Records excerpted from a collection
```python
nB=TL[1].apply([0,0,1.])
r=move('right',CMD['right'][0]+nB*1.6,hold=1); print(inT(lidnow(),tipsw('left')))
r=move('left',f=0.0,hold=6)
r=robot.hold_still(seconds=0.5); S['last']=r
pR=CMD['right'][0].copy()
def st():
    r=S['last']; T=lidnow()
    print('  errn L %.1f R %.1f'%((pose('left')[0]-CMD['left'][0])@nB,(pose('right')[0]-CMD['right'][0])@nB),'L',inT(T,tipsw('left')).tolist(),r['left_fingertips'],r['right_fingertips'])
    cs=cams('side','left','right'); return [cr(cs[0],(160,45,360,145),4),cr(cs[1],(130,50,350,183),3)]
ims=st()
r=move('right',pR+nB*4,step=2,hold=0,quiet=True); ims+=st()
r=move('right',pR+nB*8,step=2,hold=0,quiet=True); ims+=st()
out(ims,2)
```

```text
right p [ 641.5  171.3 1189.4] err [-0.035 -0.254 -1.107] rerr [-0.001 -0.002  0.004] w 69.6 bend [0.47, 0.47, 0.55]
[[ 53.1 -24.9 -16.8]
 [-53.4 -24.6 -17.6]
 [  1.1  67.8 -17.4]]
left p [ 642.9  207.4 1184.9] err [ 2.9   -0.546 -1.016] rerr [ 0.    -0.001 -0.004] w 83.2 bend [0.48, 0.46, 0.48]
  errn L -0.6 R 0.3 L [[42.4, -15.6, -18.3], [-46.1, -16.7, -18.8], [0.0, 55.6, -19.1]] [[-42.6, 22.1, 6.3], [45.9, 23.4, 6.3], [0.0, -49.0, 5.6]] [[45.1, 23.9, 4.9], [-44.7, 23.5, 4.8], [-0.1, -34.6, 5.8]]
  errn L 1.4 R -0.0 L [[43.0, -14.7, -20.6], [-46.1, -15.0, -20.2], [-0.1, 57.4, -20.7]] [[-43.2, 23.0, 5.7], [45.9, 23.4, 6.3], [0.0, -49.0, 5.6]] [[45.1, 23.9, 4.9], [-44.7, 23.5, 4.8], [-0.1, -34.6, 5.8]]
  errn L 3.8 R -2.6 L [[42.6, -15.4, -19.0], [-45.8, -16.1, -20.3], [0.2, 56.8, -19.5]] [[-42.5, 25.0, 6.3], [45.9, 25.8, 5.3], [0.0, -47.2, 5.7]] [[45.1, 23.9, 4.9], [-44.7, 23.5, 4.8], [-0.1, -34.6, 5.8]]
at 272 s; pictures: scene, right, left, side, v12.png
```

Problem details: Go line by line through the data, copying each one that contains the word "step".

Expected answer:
r=move('right',pR+nB*4,step=2,hold=0,quiet=True); ims+=st()
r=move('right',pR+nB*8,step=2,hold=0,quiet=True); ims+=st()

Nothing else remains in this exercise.